Their three children born in Tennessee were: Billy, Susan, afterwards Mrs. Hawkins, and James. Paralee was the first born in Texas. She and Sarah were born in Lamar county. Sarah married Crawford Simpson. Alpha was the first born in Hunt county who married N. A. Kimbrough. Mrs. Horton has many grandchildren and great grandchildren. She has three great, great grandchildren.

Mrs. Horton has gone through sorrow and privations during her long life but the most serious was the death of her husband which occurred March 23, 1860, just before the beginning of the civil war. He was born in 1811, and followed the frontier all the days of his life. Mrs. Horton’s place became a refuge for veterans about the close of this bloody conflict. She had plenty for those days and none of them went empty handed away. She had sons in the army and she loved the cause of the Southland.

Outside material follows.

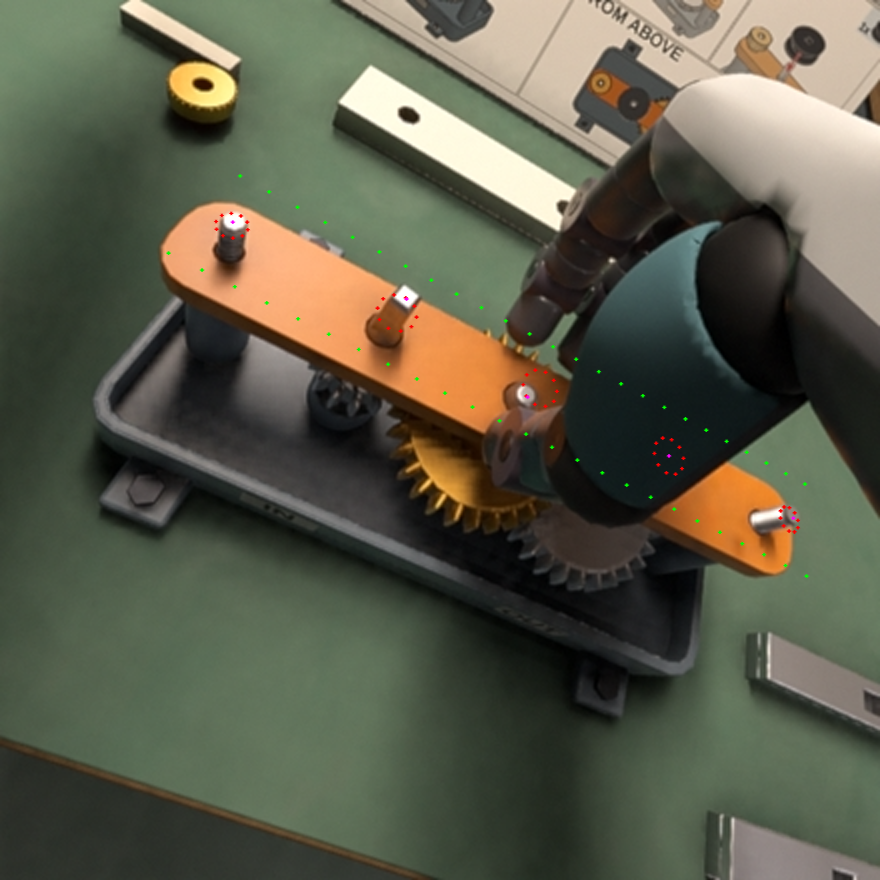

She related that during the war she had occasion to talk to a neighbor about the shearing of 700 or 800 sheep and in the course of the conversation he remarked that she must have considerable money as she had sold $500 worth of steers, and $100 of this and $100 of that and now had a great many sheep to shear. A stranger overheard the conversation and in a few nights she was disturbed. Going to the door she saw some one in the moonlight drop behind a tree. She aroused some of the family and the party ran away. Her son John, who was unable to be in the army at that time, got up and tried to load the only gun, a rifle, on the place. He could not get the ball down to the powder but down enough he thought to do good work. They did not wait long until the party appeared from another direction. When he got close enough the son opened up on him with the rifle but the ball wounded him only slightly. The dogs were put after him and the daughters brought an ax into play but then the fellow got the best of the chase. A neighbor, A. F. McDonald, heard the shots and surmised that something was wrong. He thought he heard a horse running and shortly the man passed in a run, making as much fuss as a horse. This running was what he heard. The party was afterward caught and sent to the army. Afterwards he deserted and joined the Federal army.

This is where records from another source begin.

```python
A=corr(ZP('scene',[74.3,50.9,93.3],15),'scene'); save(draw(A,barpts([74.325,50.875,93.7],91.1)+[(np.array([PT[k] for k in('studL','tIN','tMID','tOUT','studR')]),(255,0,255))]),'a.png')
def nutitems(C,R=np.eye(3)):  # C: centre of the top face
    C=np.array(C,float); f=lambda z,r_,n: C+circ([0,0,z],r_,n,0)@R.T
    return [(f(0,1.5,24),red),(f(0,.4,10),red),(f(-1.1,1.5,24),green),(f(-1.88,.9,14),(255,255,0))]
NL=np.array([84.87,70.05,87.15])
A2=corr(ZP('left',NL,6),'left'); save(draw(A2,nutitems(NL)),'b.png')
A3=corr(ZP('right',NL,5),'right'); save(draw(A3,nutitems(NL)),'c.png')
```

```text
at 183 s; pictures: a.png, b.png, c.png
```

Mrs. Horton says she was not brave. One night during the war no one was with her but small children. There was much talk of the negroes uprising. Consequently she was easy to catch onto anything that looked out of the ordinary. She happened to look toward the field. She saw what she thought was a negro raise his head. He lowered it. Then raise it again. By this time, she was scared badly. She took up her little child which had the measles and led another one or two into the high oats nearby. The oats were wet with dew which made it very dangerous for the sick child. She remained there as long as she dared to and then returned to the house. The negroes head was still where she saw it before. Then she knew it was their horse which had been staked out there without her knowledge.

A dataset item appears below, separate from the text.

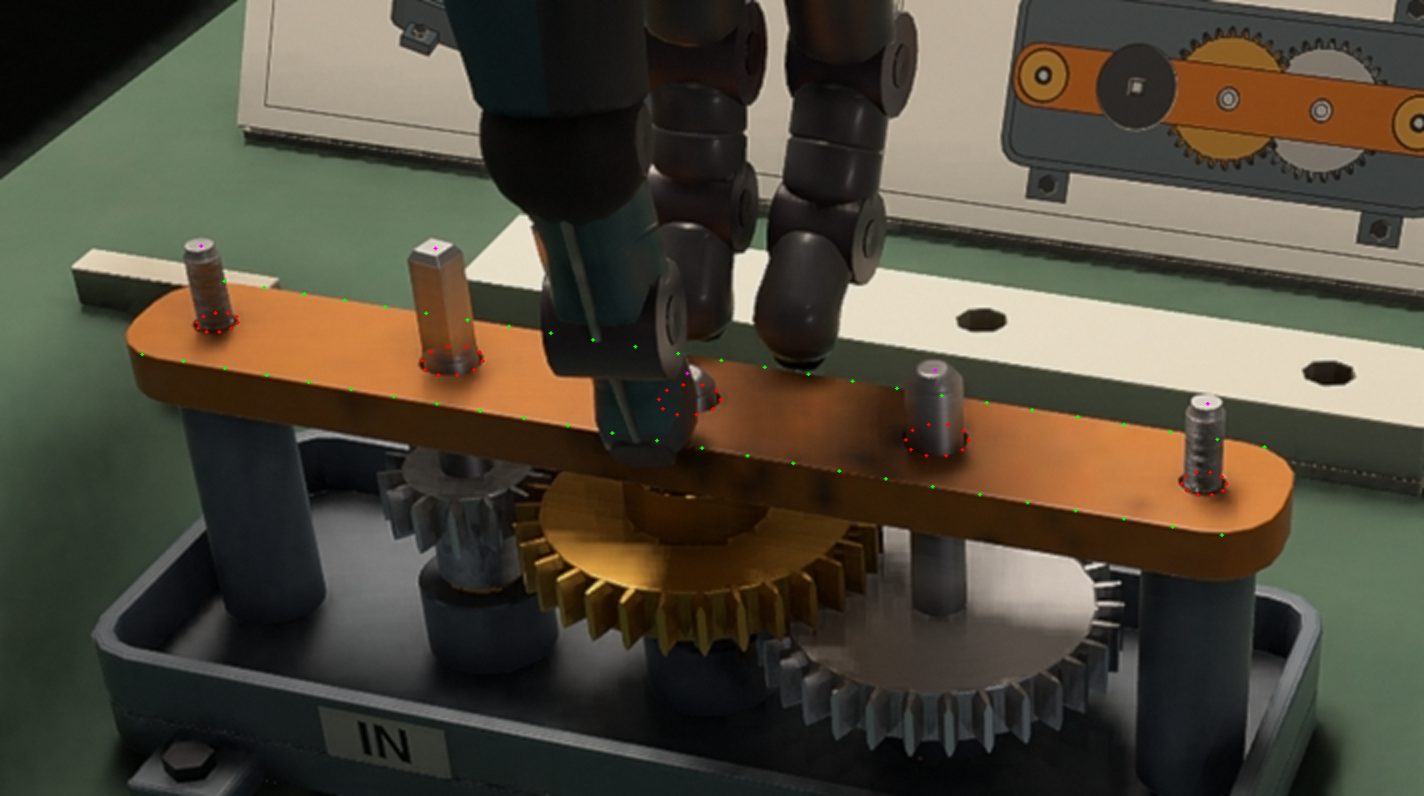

An incident what happened during the war was related. It appears that a company made up largely of men from this county was located at Bonham about 1863.

A number of soldiers who were members of this company had furloughs and were in and around Greenville for a short stay. They were tired of army life and decided to go to Mexico. Arrangements were made and Chris Arnold, Jim Garrison, Leonard Garrison, Joe Roby, Jake Dunn, George Capeheart, John Hunnicutt, John Hughes and several others made up the identity of the party. Mrs. Hunnicutt remained behind and later left to join them at their destination. She returned in a year. She had found no trace of them. It is supposed that they were butchered by Indians. The nearest news they had from them was a little pony carried away by one if them. It turned up here after some time but it could tell no tales of those it accompanied away.

Mrs. Horton is passing the remaining years of her life away near this city, dreaming of those happy days, days of sacrifice and privations, but to those who passed through them, the happiest days the world ever knew. Long may she dream of those days.